Türk milletinin sinir uçlarına dokunan söz, iddia ve ihtiraslı istekler, barış, huzur ve kardeşlik ortamını sulandırmaya matuftur.
Kervan yoldayken olmayan ganimetin paylaşım telaşına düşmek, iyi niyetle izah edilemeyecek sapmadır.
Türkiye Cumhuriyeti'nin kurucu değerleriyle Türk milletinin birliğini, dirliğini ve dayanışma azmini kıracak hiçbir dayatma veya teklifin geçerliliği ve konuşmaya değecek tarafı yoktur. Olması düşünülemez!
Muhataplarıma sesleniyorum. Gelin aynı şeyleri tartışmayalım. Geçmişin acılarını istismar ederek geleceğe kucak kundaklamayalım.
Milletimiz bellidir, adı Türk milletidir. Ne yapacaksak bu millet gerçeğinden ilham olarak yapacağız. Devletimiz Türkiye Cumhuriyeti devletidir. Devlete ortak koşmak, otorite paylaşımını ümit etmek, demokrasiyi ufalayarak özerkliğe kılıf aramak sonu uçuruma açılan kontrolsüz araçlardır.
Anaysa'nın 66. Maddesi'yle ilgili polemik yapmak, zemin yoklamak abesle iştigaldir, sonu hüsrandır.
Tamamen kültürel eksende dillendirilen “Ne Mutlu Türküm Diyene” seslenişi müşterek heyecan ve şuurda kenetlenmeyi temsil etmiştir.
Devletimizin kuruluşundan sonra Kürtlerin yok sayıldığını bunu da yapanların da alçak olduğunu iddia eden dil alçalmış ve yalana batmış bir dildir.
'İMRALI SÖZÜNÜ TUTMUŞTUR'
Terör örgütü PKK lağvedilmiştir. İmralı sözünü tutmuştur. Bu çerçevede ayrı bir ulus devlet, federasyon, özerlik hatta kültüralist taleplerin olmadığını, terör örgütünün anlam yoksunu haline geldiğini, kendisini feshetmesi gerektiğinin İmralı tarafından ilan edilmesi çok mühim ve bağlayıcı bir açıklamadır. Şimdi sırayı örgütün tüm bileşenlerinin silahları yakması veya bırakması almıştır. Suriye’de SDG/YPG’nin merkezi hükümete entegrasyon süreciyle ilgili görüşme trafiği ve olumlu seyreden müzakere etapları sıcak gündemin başındadır.

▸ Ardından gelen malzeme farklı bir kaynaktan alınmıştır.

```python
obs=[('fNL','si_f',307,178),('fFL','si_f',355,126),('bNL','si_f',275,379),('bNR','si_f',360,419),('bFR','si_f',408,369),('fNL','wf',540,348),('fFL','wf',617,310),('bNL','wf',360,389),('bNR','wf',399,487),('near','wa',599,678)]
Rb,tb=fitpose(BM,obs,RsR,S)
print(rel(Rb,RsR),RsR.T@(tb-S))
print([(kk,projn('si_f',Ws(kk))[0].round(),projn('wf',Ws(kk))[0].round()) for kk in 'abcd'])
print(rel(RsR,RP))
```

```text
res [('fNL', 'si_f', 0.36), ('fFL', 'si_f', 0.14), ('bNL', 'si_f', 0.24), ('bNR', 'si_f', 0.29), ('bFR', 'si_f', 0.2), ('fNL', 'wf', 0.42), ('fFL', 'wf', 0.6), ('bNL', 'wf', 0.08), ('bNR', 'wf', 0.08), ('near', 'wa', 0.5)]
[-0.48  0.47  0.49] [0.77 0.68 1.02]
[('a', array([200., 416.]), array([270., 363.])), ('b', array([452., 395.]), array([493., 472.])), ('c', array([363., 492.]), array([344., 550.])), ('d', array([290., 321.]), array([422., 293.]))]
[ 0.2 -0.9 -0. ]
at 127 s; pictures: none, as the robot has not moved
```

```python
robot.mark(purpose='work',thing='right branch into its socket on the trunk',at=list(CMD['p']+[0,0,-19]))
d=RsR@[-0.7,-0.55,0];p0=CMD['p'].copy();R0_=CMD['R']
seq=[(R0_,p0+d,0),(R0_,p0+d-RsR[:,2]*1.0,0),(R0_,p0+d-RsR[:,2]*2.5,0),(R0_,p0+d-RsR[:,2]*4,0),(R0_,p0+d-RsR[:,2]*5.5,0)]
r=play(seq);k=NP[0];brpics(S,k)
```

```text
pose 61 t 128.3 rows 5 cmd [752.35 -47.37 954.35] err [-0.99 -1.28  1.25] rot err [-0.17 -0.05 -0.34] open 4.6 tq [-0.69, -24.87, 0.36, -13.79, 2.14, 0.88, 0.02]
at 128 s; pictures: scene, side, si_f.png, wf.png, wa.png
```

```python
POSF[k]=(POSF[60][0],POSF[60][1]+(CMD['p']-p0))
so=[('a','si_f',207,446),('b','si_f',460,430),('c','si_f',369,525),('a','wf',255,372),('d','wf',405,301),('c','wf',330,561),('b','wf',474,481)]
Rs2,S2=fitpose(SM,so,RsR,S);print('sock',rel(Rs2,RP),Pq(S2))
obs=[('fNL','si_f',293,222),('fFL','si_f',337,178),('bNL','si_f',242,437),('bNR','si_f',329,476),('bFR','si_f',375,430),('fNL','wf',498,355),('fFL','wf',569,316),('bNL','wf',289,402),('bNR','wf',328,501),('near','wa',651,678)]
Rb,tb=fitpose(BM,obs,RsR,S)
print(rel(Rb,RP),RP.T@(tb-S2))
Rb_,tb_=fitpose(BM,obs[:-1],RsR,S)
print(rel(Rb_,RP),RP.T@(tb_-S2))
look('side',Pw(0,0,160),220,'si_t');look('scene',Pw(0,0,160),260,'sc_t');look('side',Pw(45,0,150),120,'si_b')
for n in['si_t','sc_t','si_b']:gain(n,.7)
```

Suriye’nin siyasi ve toprak bütünlüğüyle egemen bağımsızlığı Türkiye Cumhuriyeti’nin ihmal etmeyeceği politik ve diplomatik görüşüdür. Terörsüz Türkiye ile terörsüz bölge hedefine kardeşlik ve barışçıl diyaloglarla ulaşılacaktır.
Tekraren hatırlatırım ki, vakur yumuşaklığımızı, sağduyulu yaklaşımımızı, uyuklayan dimağ, tavize teşne, teslimiyete tekmil olarak formüle eden güruhun aklına şaşar, alınlarını da santim santim karışlarım. Terörün her türlüsünü reddetmenin, defetmenin ve imha etmenin sonsuz kararlığındayız."